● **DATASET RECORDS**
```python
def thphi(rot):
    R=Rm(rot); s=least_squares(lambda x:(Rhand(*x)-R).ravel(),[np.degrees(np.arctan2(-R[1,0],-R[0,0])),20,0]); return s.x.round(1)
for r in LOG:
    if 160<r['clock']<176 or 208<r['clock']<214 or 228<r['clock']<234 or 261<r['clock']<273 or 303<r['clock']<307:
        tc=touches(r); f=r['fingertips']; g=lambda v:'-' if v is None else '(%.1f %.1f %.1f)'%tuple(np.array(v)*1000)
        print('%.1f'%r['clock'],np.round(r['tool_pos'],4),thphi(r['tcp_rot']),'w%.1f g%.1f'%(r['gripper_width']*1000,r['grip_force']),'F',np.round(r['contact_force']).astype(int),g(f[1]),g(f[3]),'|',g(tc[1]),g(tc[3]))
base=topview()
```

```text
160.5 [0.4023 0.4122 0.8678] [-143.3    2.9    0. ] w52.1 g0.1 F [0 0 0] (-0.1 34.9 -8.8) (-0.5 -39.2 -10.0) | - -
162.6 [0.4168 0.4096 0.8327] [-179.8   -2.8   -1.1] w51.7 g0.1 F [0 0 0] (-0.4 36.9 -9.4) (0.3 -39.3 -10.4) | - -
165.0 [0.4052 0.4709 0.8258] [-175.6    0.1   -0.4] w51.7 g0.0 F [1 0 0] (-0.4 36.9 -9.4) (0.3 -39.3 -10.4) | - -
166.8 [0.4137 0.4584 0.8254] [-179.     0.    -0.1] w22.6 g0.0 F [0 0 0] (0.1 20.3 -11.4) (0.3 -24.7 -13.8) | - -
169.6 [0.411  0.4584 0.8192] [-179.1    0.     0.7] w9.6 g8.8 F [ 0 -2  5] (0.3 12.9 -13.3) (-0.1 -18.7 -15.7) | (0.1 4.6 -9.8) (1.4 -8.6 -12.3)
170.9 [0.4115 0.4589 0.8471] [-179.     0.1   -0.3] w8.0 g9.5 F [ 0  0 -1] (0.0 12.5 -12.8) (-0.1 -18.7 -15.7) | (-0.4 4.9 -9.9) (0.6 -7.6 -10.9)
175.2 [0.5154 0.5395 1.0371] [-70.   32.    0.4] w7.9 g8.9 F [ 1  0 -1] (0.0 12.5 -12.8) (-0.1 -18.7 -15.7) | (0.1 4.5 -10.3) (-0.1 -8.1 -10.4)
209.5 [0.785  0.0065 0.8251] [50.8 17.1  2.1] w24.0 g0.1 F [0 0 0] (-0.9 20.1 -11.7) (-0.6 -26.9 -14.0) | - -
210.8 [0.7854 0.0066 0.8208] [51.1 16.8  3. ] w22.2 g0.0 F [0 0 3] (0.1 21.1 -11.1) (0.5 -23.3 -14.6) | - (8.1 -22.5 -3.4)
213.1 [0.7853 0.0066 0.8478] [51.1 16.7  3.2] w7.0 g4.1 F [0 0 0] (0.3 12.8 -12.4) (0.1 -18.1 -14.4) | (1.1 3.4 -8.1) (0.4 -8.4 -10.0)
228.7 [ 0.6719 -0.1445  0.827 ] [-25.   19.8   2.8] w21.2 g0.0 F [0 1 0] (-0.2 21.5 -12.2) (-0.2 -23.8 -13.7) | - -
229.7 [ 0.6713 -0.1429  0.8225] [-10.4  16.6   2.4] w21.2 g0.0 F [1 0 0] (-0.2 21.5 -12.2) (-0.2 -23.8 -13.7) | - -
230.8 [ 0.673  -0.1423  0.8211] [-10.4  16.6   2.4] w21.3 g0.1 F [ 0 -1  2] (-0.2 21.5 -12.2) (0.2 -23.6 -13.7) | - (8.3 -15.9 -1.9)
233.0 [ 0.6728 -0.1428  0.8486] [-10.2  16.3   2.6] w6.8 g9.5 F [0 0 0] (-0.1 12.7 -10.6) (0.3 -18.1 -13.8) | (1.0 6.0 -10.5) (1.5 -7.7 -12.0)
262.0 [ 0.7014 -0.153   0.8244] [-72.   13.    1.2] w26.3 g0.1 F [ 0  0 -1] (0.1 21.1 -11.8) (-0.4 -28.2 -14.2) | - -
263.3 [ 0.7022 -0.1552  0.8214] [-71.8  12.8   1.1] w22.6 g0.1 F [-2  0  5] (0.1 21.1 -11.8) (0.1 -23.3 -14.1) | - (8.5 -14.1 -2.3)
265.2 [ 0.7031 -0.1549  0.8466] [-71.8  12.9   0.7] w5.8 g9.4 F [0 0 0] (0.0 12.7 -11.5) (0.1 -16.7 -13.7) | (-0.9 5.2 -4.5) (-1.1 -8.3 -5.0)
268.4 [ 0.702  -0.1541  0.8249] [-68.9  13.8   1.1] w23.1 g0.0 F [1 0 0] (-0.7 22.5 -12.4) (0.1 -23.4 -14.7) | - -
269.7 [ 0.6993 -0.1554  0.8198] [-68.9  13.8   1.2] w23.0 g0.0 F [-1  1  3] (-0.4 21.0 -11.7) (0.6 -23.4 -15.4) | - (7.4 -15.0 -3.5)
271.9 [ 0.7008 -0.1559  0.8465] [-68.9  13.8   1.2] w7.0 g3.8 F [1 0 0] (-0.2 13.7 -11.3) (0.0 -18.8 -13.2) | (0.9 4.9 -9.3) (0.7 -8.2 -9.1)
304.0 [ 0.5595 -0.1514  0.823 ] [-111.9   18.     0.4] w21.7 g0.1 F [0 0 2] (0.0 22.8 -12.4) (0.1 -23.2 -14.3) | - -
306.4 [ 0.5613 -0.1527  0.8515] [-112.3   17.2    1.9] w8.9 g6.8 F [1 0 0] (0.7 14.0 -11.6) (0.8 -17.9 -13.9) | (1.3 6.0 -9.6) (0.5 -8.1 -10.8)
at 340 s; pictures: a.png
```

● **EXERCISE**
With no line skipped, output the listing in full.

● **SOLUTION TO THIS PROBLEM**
```python
def thphi(rot):
    R=Rm(rot); s=least_squares(lambda x:(Rhand(*x)-R).ravel(),[np.degrees(np.arctan2(-R[1,0],-R[0,0])),20,0]); return s.x.round(1)
for r in LOG:
    if 160<r['clock']<176 or 208<r['clock']<214 or 228<r['clock']<234 or 261<r['clock']<273 or 303<r['clock']<307:
        tc=touches(r); f=r['fingertips']; g=lambda v:'-' if v is None else '(%.1f %.1f %.1f)'%tuple(np.array(v)*1000)
        print('%.1f'%r['clock'],np.round(r['tool_pos'],4),thphi(r['tcp_rot']),'w%.1f g%.1f'%(r['gripper_width']*1000,r['grip_force']),'F',np.round(r['contact_force']).astype(int),g(f[1]),g(f[3]),'|',g(tc[1]),g(tc[3]))
base=topview()
```

```text
160.5 [0.4023 0.4122 0.8678] [-143.3    2.9    0. ] w52.1 g0.1 F [0 0 0] (-0.1 34.9 -8.8) (-0.5 -39.2 -10.0) | - -
162.6 [0.4168 0.4096 0.8327] [-179.8   -2.8   -1.1] w51.7 g0.1 F [0 0 0] (-0.4 36.9 -9.4) (0.3 -39.3 -10.4) | - -
165.0 [0.4052 0.4709 0.8258] [-175.6    0.1   -0.4] w51.7 g0.0 F [1 0 0] (-0.4 36.9 -9.4) (0.3 -39.3 -10.4) | - -
166.8 [0.4137 0.4584 0.8254] [-179.     0.    -0.1] w22.6 g0.0 F [0 0 0] (0.1 20.3 -11.4) (0.3 -24.7 -13.8) | - -
169.6 [0.411  0.4584 0.8192] [-179.1    0.     0.7] w9.6 g8.8 F [ 0 -2  5] (0.3 12.9 -13.3) (-0.1 -18.7 -15.7) | (0.1 4.6 -9.8) (1.4 -8.6 -12.3)
170.9 [0.4115 0.4589 0.8471] [-179.     0.1   -0.3] w8.0 g9.5 F [ 0  0 -1] (0.0 12.5 -12.8) (-0.1 -18.7 -15.7) | (-0.4 4.9 -9.9) (0.6 -7.6 -10.9)
175.2 [0.5154 0.5395 1.0371] [-70.   32.    0.4] w7.9 g8.9 F [ 1  0 -1] (0.0 12.5 -12.8) (-0.1 -18.7 -15.7) | (0.1 4.5 -10.3) (-0.1 -8.1 -10.4)
209.5 [0.785  0.0065 0.8251] [50.8 17.1  2.1] w24.0 g0.1 F [0 0 0] (-0.9 20.1 -11.7) (-0.6 -26.9 -14.0) | - -
210.8 [0.7854 0.0066 0.8208] [51.1 16.8  3. ] w22.2 g0.0 F [0 0 3] (0.1 21.1 -11.1) (0.5 -23.3 -14.6) | - (8.1 -22.5 -3.4)
213.1 [0.7853 0.0066 0.8478] [51.1 16.7  3.2] w7.0 g4.1 F [0 0 0] (0.3 12.8 -12.4) (0.1 -18.1 -14.4) | (1.1 3.4 -8.1) (0.4 -8.4 -10.0)
228.7 [ 0.6719 -0.1445  0.827 ] [-25.   19.8   2.8] w21.2 g0.0 F [0 1 0] (-0.2 21.5 -12.2) (-0.2 -23.8 -13.7) | - -
229.7 [ 0.6713 -0.1429  0.8225] [-10.4  16.6   2.4] w21.2 g0.0 F [1 0 0] (-0.2 21.5 -12.2) (-0.2 -23.8 -13.7) | - -
230.8 [ 0.673  -0.1423  0.8211] [-10.4  16.6   2.4] w21.3 g0.1 F [ 0 -1  2] (-0.2 21.5 -12.2) (0.2 -23.6 -13.7) | - (8.3 -15.9 -1.9)
233.0 [ 0.6728 -0.1428  0.8486] [-10.2  16.3   2.6] w6.8 g9.5 F [0 0 0] (-0.1 12.7 -10.6) (0.3 -18.1 -13.8) | (1.0 6.0 -10.5) (1.5 -7.7 -12.0)
262.0 [ 0.7014 -0.153   0.8244] [-72.   13.    1.2] w26.3 g0.1 F [ 0  0 -1] (0.1 21.1 -11.8) (-0.4 -28.2 -14.2) | - -
263.3 [ 0.7022 -0.1552  0.8214] [-71.8  12.8   1.1] w22.6 g0.1 F [-2  0  5] (0.1 21.1 -11.8) (0.1 -23.3 -14.1) | - (8.5 -14.1 -2.3)
265.2 [ 0.7031 -0.1549  0.8466] [-71.8  12.9   0.7] w5.8 g9.4 F [0 0 0] (0.0 12.7 -11.5) (0.1 -16.7 -13.7) | (-0.9 5.2 -4.5) (-1.1 -8.3 -5.0)
268.4 [ 0.702  -0.1541  0.8249] [-68.9  13.8   1.1] w23.1 g0.0 F [1 0 0] (-0.7 22.5 -12.4) (0.1 -23.4 -14.7) | - -
269.7 [ 0.6993 -0.1554  0.8198] [-68.9  13.8   1.2] w23.0 g0.0 F [-1  1  3] (-0.4 21.0 -11.7) (0.6 -23.4 -15.4) | - (7.4 -15.0 -3.5)
271.9 [ 0.7008 -0.1559  0.8465] [-68.9  13.8   1.2] w7.0 g3.8 F [1 0 0] (-0.2 13.7 -11.3) (0.0 -18.8 -13.2) | (0.9 4.9 -9.3) (0.7 -8.2 -9.1)
304.0 [ 0.5595 -0.1514  0.823 ] [-111.9   18.     0.4] w21.7 g0.1 F [0 0 2] (0.0 22.8 -12.4) (0.1 -23.2 -14.3) | - -
306.4 [ 0.5613 -0.1527  0.8515] [-112.3   17.2    1.9] w8.9 g6.8 F [1 0 0] (0.7 14.0 -11.6) (0.8 -17.9 -13.9) | (1.3 6.0 -9.6) (0.5 -8.1 -10.8)
at 340 s; pictures: a.png
```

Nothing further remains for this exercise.